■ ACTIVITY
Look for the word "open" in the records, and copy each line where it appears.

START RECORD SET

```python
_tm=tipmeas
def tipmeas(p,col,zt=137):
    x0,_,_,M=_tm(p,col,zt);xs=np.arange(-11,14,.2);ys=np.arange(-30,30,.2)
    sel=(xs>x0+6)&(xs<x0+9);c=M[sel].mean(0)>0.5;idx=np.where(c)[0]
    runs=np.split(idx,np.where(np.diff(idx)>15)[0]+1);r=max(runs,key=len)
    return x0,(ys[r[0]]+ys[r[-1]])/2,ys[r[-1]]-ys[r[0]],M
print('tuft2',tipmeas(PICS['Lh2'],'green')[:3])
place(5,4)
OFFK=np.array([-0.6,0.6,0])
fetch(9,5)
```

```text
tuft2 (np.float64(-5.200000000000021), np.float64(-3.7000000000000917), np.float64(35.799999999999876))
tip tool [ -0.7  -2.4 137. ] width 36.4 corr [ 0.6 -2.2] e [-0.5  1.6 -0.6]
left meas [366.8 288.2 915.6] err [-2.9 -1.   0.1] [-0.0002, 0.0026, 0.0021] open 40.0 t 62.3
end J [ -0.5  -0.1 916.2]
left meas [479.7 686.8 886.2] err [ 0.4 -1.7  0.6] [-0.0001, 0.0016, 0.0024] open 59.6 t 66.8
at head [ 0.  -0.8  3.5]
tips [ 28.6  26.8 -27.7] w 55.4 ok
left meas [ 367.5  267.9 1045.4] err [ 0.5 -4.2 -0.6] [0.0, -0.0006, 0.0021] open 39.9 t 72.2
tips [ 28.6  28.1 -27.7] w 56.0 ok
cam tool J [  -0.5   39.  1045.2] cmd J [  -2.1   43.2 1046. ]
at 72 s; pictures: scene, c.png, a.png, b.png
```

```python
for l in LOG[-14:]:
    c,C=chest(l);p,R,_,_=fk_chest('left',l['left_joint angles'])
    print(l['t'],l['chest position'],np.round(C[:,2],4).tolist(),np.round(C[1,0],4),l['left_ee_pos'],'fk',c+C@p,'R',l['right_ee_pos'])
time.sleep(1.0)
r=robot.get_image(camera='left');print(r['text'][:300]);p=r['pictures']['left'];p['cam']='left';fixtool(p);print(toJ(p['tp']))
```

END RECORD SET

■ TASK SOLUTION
left meas [366.8 288.2 915.6] err [-2.9 -1.   0.1] [-0.0002, 0.0026, 0.0021] open 40.0 t 62.3
left meas [479.7 686.8 886.2] err [ 0.4 -1.7  0.6] [-0.0001, 0.0016, 0.0024] open 59.6 t 66.8
left meas [ 367.5  267.9 1045.4] err [ 0.5 -4.2 -0.6] [0.0, -0.0006, 0.0021] open 39.9 t 72.2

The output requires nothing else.